The Affordable Care Act (ACA) has been promoted with two major goals: expanding health insurance coverage and reducing healthcare costs. Part of the cost reduction is expected to be achieved through the expanded coverage. The proposal is that uninsured patients make use of the emergency department of their local hospital as a primary healthcare option more often than an insured patient with a comparable condition. The insured patient will visit a primary care physician for certain ailments because that visit will be covered. By contrast, the uninsured patient will go the emergency department knowing that they legally cannot be denied treatment because of their insurance status.

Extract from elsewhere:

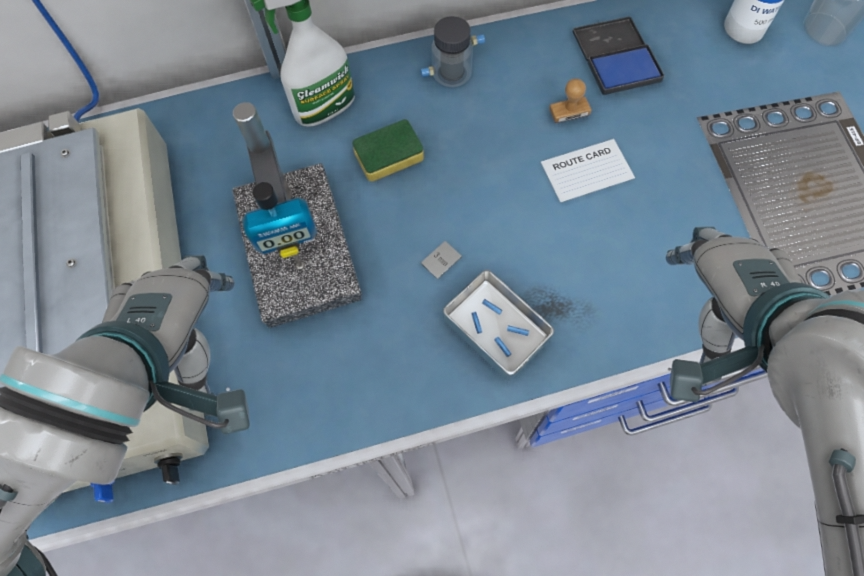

Since emergency department visits are most costly than a comparable visit to a primary care physician, this pattern of behavior could contribute to higher healthcare costs. Further, if an uninsured individual delays seeking treatment because of cost concerns, when they finally do seek treatment they may be in a more critical condition, requiring additional care than if they had been seen earlier, and possibly developing more complications and needing a longer period of recovery. All of these factors can further drive up costs beyond the difference inherent in usage of the emergency department.
However, insurance status is not the only factor driving emergency department utilization. It has been observed in some hospitals that nonurgent visits to the emergency department are primarily the result of uncertainty on the part of the patient as to the true severity of their condition. While trained medical personnel could distinguish the urgent and nonurgent cases after the fact, the initial presentations of both classes of patients were very similar. Access to different healthcare options also affects decision making, as do other socioeconomic and educational factors. In that context, changing insurance status may not actually decrease emergency department utilization.
EpiCenter has been collecting data on emergency department usage for nearly a decade in several states. The latest version of the American Community Survey included population-level data on coverage for several classes of health insurance by geography. Combining these two data sources provided a unique opportunity to ask the question of how insurance coverage relates to emergency department usage at the population level, and how it compares as a predictor of usage relative to other traditional factors in healthcare discrepancies such as poverty rate and racial population distributions.
Our first observation is that emergency department utilization by residents of a zip code declines as the distance between a zip code and the nearest emergency department increases. This effect is not just for patients using the emergency department nearest to their home zip code, but for all emergency department visits. It suggests that access to healthcare alternatives is an important consideration in healthcare utilization decisions.
It has been widely observed that the number of people with an income below the federal poverty standard in a geographic area is a significant predictor of healthcare-related discrepancies. We divided zip codes into four groups using standard cutoffs for the population rate of individuals with income below the federal poverty standard. These groups are defined as less than 5% of the population with income below the federal poverty standard, between 5% (inclusive) and 10% (exclusive), between 10% (inclusive) and 20% (exclusive), and greater than or equal to 20% of the population.
This plot shows the distribution of emergency department usage for each of the four groups of zip codes. The median of the usage rate for each group increases with the increasing percentage of people with incomes below the poverty standard. While the range for the first category in particular is comparable to the range for the final category, the central mass of the distributions do not fully overlap. The fact that the notched regions do not overlap provides a heuristic indication that there is a statistically significant difference between the groups.
This plot demonstrates that the percentage of the population in a zip code with public insurance coverage is also an indicator of emergency department usage; the more people in a zip code with public insurance, the more visits to the emergency department were observed. This holds true for just the rate of Medicaid insurance in a zip code as well. Both categories are more strongly associated with more emergency department usage than the rate of not having any insurance coverage. If this observation bears out, it could have implications for ACA implementation, particularly in those states which are increasing Medicaid coverage to meet ACA goals.
As with any study of aggregate data, there is the possibility of conflating group observations with individual effects. Before concluding anything about the role that insurance coverage plays in healthcare seeking, it would be necessary to replicate these correlations at an individual level. For example, the population of people with Medicaid coverage is not necessarily representative of the general population, since certain medical diagnoses can qualify a person for Medicaid coverage. These diagnoses may predispose an individual to require more emergency department visits. Thus it would be important to compare usage rates between individuals who are matched as well as possible in terms of their health status.
With these caveats in mind, the consistent association between the distribution of insurance options within a zip code and the emergency department usage of residents from that zip code seems strong enough to warrant further investigation. In particular, the effects observed persist after adjusting for age distributions. Given the relatively recent availability of census-level insurance information, it should be expected that further investigations of this kind will refine our understanding of the relationship between insurance coverage and healthcare decision making.